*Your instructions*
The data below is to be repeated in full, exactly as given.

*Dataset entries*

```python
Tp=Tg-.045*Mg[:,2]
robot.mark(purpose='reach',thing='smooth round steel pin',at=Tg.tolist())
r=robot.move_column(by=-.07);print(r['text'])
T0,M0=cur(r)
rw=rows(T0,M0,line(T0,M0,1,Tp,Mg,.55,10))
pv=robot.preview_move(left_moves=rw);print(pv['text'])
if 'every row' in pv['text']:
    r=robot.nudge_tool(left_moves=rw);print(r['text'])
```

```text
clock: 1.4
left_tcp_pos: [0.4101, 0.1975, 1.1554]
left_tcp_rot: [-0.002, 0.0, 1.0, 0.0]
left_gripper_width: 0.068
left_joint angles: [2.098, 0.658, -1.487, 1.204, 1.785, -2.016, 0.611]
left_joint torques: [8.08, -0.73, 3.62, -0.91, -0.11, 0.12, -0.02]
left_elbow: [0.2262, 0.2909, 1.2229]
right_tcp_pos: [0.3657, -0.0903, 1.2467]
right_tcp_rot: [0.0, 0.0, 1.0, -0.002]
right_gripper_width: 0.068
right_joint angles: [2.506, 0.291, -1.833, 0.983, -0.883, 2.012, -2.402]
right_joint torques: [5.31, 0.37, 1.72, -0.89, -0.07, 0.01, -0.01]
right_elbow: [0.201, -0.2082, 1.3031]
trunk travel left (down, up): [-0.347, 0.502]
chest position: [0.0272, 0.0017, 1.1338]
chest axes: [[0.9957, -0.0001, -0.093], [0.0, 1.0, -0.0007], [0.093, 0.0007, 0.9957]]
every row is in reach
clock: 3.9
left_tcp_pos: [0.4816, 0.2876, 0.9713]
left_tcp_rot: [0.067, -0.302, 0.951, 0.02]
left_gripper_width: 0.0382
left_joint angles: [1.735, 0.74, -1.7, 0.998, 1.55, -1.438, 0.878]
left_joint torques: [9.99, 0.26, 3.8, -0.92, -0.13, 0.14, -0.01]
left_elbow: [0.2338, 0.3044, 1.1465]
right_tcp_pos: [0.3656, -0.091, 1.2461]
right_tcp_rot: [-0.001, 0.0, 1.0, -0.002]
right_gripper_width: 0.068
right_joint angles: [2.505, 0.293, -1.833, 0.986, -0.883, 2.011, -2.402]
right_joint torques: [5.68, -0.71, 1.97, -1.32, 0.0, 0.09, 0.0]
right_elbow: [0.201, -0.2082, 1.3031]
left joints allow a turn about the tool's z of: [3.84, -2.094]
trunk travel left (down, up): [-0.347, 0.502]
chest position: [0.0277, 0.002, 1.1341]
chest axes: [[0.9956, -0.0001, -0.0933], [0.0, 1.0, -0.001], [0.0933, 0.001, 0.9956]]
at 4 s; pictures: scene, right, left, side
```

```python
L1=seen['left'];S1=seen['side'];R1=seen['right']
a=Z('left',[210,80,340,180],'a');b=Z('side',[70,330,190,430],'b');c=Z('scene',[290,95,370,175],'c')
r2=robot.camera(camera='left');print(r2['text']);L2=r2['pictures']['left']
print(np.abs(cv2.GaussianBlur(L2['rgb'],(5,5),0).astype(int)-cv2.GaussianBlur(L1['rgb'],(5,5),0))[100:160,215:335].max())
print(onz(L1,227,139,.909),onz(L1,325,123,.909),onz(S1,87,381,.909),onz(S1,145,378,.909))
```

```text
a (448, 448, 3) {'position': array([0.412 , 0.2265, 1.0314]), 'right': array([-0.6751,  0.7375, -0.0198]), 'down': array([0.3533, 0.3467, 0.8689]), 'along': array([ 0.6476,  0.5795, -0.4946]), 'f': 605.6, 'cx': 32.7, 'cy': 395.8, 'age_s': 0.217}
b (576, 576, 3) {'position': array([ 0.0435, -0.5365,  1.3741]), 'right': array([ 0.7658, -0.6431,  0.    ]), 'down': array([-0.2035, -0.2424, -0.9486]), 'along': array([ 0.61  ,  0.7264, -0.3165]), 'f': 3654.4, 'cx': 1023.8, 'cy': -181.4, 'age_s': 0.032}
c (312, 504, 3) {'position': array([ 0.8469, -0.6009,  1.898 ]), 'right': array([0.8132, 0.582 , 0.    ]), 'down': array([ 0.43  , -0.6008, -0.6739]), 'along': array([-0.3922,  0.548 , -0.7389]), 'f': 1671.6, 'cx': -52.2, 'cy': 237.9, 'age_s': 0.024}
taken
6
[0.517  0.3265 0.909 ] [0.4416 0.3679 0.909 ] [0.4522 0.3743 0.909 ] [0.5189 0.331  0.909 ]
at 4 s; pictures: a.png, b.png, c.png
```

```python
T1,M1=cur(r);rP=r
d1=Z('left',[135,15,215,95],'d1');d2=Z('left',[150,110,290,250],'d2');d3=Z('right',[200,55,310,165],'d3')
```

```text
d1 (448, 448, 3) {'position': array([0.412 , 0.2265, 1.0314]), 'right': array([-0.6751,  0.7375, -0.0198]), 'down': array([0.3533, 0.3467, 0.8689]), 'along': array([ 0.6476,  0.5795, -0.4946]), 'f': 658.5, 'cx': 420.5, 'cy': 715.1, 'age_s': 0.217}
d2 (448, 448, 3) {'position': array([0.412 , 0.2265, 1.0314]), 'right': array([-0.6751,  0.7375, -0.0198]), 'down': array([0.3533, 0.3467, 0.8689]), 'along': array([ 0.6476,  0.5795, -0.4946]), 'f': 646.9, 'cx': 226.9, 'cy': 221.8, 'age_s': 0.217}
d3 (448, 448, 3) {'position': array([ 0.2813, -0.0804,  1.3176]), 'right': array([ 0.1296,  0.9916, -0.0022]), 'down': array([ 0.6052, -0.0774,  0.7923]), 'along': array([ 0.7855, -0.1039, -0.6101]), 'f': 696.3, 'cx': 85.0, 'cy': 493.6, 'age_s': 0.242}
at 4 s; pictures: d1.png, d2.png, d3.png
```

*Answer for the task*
```python
Tp=Tg-.045*Mg[:,2]
robot.mark(purpose='reach',thing='smooth round steel pin',at=Tg.tolist())
r=robot.move_column(by=-.07);print(r['text'])
T0,M0=cur(r)
rw=rows(T0,M0,line(T0,M0,1,Tp,Mg,.55,10))
pv=robot.preview_move(left_moves=rw);print(pv['text'])
if 'every row' in pv['text']:
    r=robot.nudge_tool(left_moves=rw);print(r['text'])
```

```text
clock: 1.4
left_tcp_pos: [0.4101, 0.1975, 1.1554]
left_tcp_rot: [-0.002, 0.0, 1.0, 0.0]
left_gripper_width: 0.068
left_joint angles: [2.098, 0.658, -1.487, 1.204, 1.785, -2.016, 0.611]
left_joint torques: [8.08, -0.73, 3.62, -0.91, -0.11, 0.12, -0.02]
left_elbow: [0.2262, 0.2909, 1.2229]
right_tcp_pos: [0.3657, -0.0903, 1.2467]
right_tcp_rot: [0.0, 0.0, 1.0, -0.002]
right_gripper_width: 0.068
right_joint angles: [2.506, 0.291, -1.833, 0.983, -0.883, 2.012, -2.402]
right_joint torques: [5.31, 0.37, 1.72, -0.89, -0.07, 0.01, -0.01]
right_elbow: [0.201, -0.2082, 1.3031]
trunk travel left (down, up): [-0.347, 0.502]
chest position: [0.0272, 0.0017, 1.1338]
chest axes: [[0.9957, -0.0001, -0.093], [0.0, 1.0, -0.0007], [0.093, 0.0007, 0.9957]]
every row is in reach
clock: 3.9
left_tcp_pos: [0.4816, 0.2876, 0.9713]
left_tcp_rot: [0.067, -0.302, 0.951, 0.02]
left_gripper_width: 0.0382
left_joint angles: [1.735, 0.74, -1.7, 0.998, 1.55, -1.438, 0.878]
left_joint torques: [9.99, 0.26, 3.8, -0.92, -0.13, 0.14, -0.01]
left_elbow: [0.2338, 0.3044, 1.1465]
right_tcp_pos: [0.3656, -0.091, 1.2461]
right_tcp_rot: [-0.001, 0.0, 1.0, -0.002]
right_gripper_width: 0.068
right_joint angles: [2.505, 0.293, -1.833, 0.986, -0.883, 2.011, -2.402]
right_joint torques: [5.68, -0.71, 1.97, -1.32, 0.0, 0.09, 0.0]
right_elbow: [0.201, -0.2082, 1.3031]
left joints allow a turn about the tool's z of: [3.84, -2.094]
trunk travel left (down, up): [-0.347, 0.502]
chest position: [0.0277, 0.002, 1.1341]
chest axes: [[0.9956, -0.0001, -0.0933], [0.0, 1.0, -0.001], [0.0933, 0.001, 0.9956]]
at 4 s; pictures: scene, right, left, side
```

```python
L1=seen['left'];S1=seen['side'];R1=seen['right']
a=Z('left',[210,80,340,180],'a');b=Z('side',[70,330,190,430],'b');c=Z('scene',[290,95,370,175],'c')
r2=robot.camera(camera='left');print(r2['text']);L2=r2['pictures']['left']
print(np.abs(cv2.GaussianBlur(L2['rgb'],(5,5),0).astype(int)-cv2.GaussianBlur(L1['rgb'],(5,5),0))[100:160,215:335].max())
print(onz(L1,227,139,.909),onz(L1,325,123,.909),onz(S1,87,381,.909),onz(S1,145,378,.909))
```

```text
a (448, 448, 3) {'position': array([0.412 , 0.2265, 1.0314]), 'right': array([-0.6751,  0.7375, -0.0198]), 'down': array([0.3533, 0.3467, 0.8689]), 'along': array([ 0.6476,  0.5795, -0.4946]), 'f': 605.6, 'cx': 32.7, 'cy': 395.8, 'age_s': 0.217}
b (576, 576, 3) {'position': array([ 0.0435, -0.5365,  1.3741]), 'right': array([ 0.7658, -0.6431,  0.    ]), 'down': array([-0.2035, -0.2424, -0.9486]), 'along': array([ 0.61  ,  0.7264, -0.3165]), 'f': 3654.4, 'cx': 1023.8, 'cy': -181.4, 'age_s': 0.032}
c (312, 504, 3) {'position': array([ 0.8469, -0.6009,  1.898 ]), 'right': array([0.8132, 0.582 , 0.    ]), 'down': array([ 0.43  , -0.6008, -0.6739]), 'along': array([-0.3922,  0.548 , -0.7389]), 'f': 1671.6, 'cx': -52.2, 'cy': 237.9, 'age_s': 0.024}
taken
6
[0.517  0.3265 0.909 ] [0.4416 0.3679 0.909 ] [0.4522 0.3743 0.909 ] [0.5189 0.331  0.909 ]
at 4 s; pictures: a.png, b.png, c.png
```

```python
T1,M1=cur(r);rP=r
d1=Z('left',[135,15,215,95],'d1');d2=Z('left',[150,110,290,250],'d2');d3=Z('right',[200,55,310,165],'d3')
```

```text
d1 (448, 448, 3) {'position': array([0.412 , 0.2265, 1.0314]), 'right': array([-0.6751,  0.7375, -0.0198]), 'down': array([0.3533, 0.3467, 0.8689]), 'along': array([ 0.6476,  0.5795, -0.4946]), 'f': 658.5, 'cx': 420.5, 'cy': 715.1, 'age_s': 0.217}
d2 (448, 448, 3) {'position': array([0.412 , 0.2265, 1.0314]), 'right': array([-0.6751,  0.7375, -0.0198]), 'down': array([0.3533, 0.3467, 0.8689]), 'along': array([ 0.6476,  0.5795, -0.4946]), 'f': 646.9, 'cx': 226.9, 'cy': 221.8, 'age_s': 0.217}
d3 (448, 448, 3) {'position': array([ 0.2813, -0.0804,  1.3176]), 'right': array([ 0.1296,  0.9916, -0.0022]), 'down': array([ 0.6052, -0.0774,  0.7923]), 'along': array([ 0.7855, -0.1039, -0.6101]), 'f': 696.3, 'cx': 85.0, 'cy': 493.6, 'age_s': 0.242}
at 4 s; pictures: d1.png, d2.png, d3.png
```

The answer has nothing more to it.